4.       People count as you go by and frequently ask “are they all yours? What do you drive? Have you not got a television? Are you done?” and slightly less frequently (but have asked all the same )“are you Miriam O’Callaghan?” and declare “you must be Catholic”.

5.       You have to motivate yourself to load them all into the car because that task and locating the necessary, shoes, coats and underpants takes longer than the reason you’re actually leaving the house.

6.       You have to label the toothbrushes because toothbrushes only come in so many different colours and duplication is necessary.  This is especially important if you need to identify which toothbrush the three year old used to fish the breakfast waffle out of the toilet.

7.       You watch reruns of the Waltons and find yourself looking for tips on how to make mealtimes run more smoothly.

8.       You find that’s not the only thing that you’ve taken from the Waltons and as you kiss them all goodnight you add in “Goodnight Mary Ellen. Goodnight John Boy” just for good measure.

9.       No-one is quite sure how many children you actually do have – just that you’ve “a load”


10.   In spite of the noise, mess, relentless workload and constant battle with certain family members to wear underpants, when you see them all together in a rare tranquil moment - you just can’t believe your good luck. 








Thursday, 21 July 2016

8 thoughts every parent has, three weeks into the Summer holidays

8 thoughts (some of which I may have voiced) every parent has three weeks into the summer holidays

1.       The sun is out hurray.  The school holidays haven’t been so bad this year. Oh I love the sun.  It’s so much easier to do things with the kids when it’s glorious like this.  I could get used to this weather.

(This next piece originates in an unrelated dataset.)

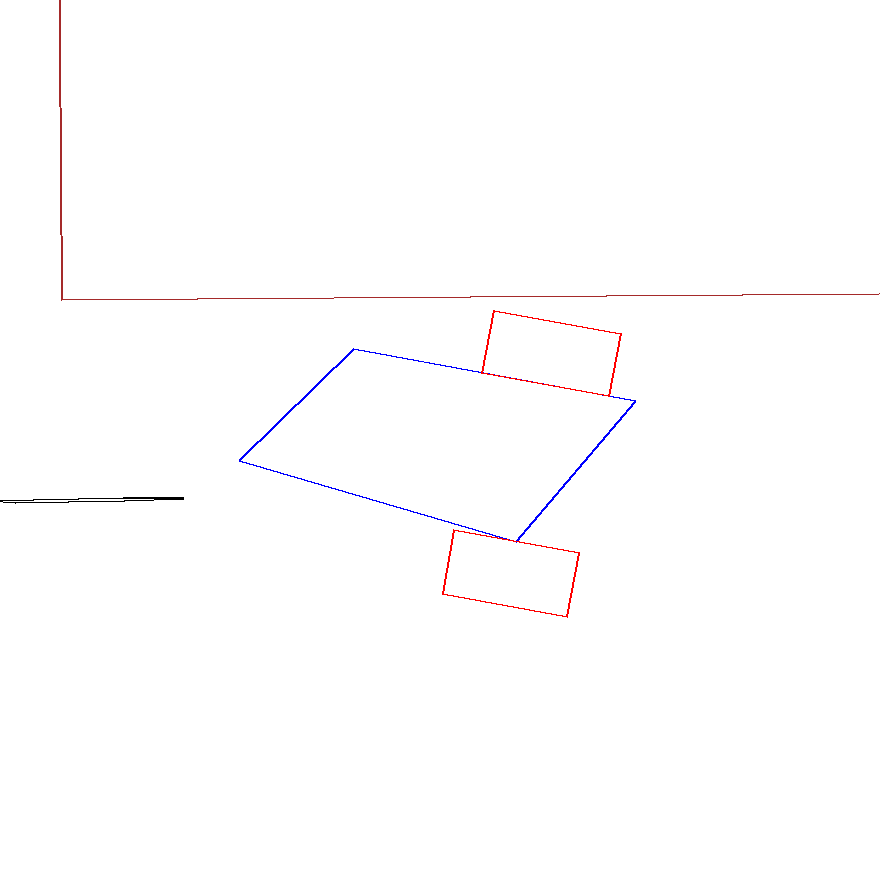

2.       I’m such a good mother- the kids haven’t spent hours on the ipad or Wii.  They’ve been outdoors enjoying themselves. Well done me.  Technology is not rearing my child.  Wow, I can’t believe the fun they’re having with this paddling pool.  Best 15 euro I’ve ever spent.

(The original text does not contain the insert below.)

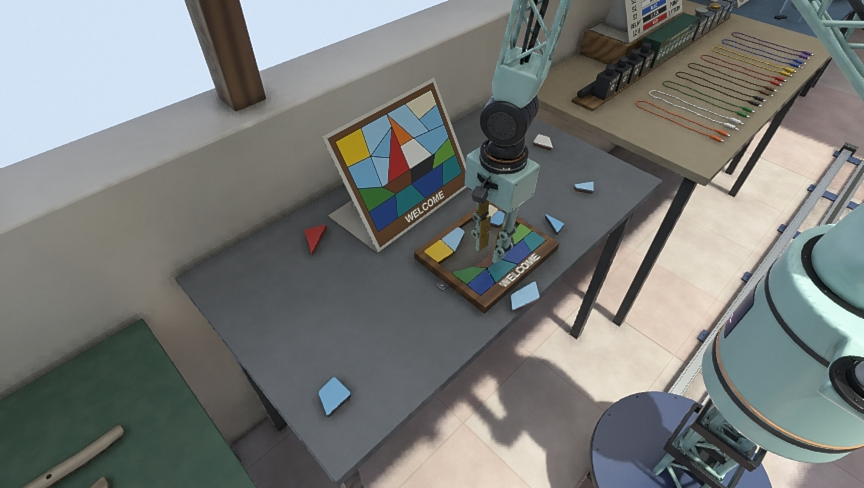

3.       Oh for feck sake. Can no one dry their feet before they come inside?  The kitchen floor is covered in water and grass. Right, I’m getting everyone showered now.  I think they’ve had enough of it anyway.  Time to put the paddling pool away for the day. Oh you don’t want to come in? Ok so. Suppose we should take advantage of the sunshine. I love this weather

4.       I’ll keep an eye and make sure they don’t go inside again until they’ve dried their feet. Someone could slip on the kitchen floor.  The dog looks very hot. Hang on - one, two , three… six . Damn! Someone has gone inside …. Who owns these swimming jocks in the middle of the kitchen?!!!

5.       I wonder have they had enough fun yet?  Need to get them showered and get the dinner on. Oh for God’s sake has he no trunks on again? Get off the trampoline and put some underpants on now!!!

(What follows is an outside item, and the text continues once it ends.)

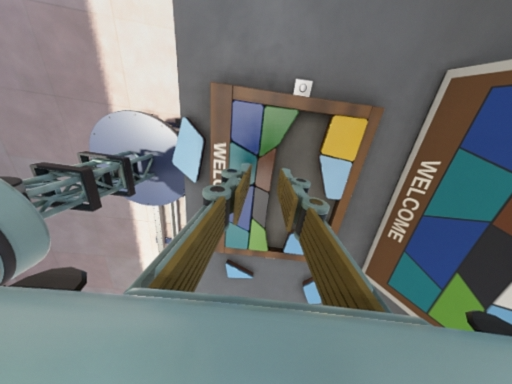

6.       Right that’s it.  Time to go in.  Last two minutes - I mean it now.  I’m counting to 120 in my head.  Where’s that water coming from? How did you turn that tap on?  Put down the hose! Aahhhhh my washing!!

7.       Ok, in now! This second! – shower time.  No you can’t go back in after your shower, not today. You can the next day. Because I said so. No, no, no. You can play on your ipad.  Well what about the Wii then? WHY IS THE KITCHEN FLOOR SOPPING AGAIN???!!!!!!!

8.       Oh my God, how can we be less than three weeks into the holidays?  How am I going to get through it? I’m putting a scissors through that bloody paddling pool.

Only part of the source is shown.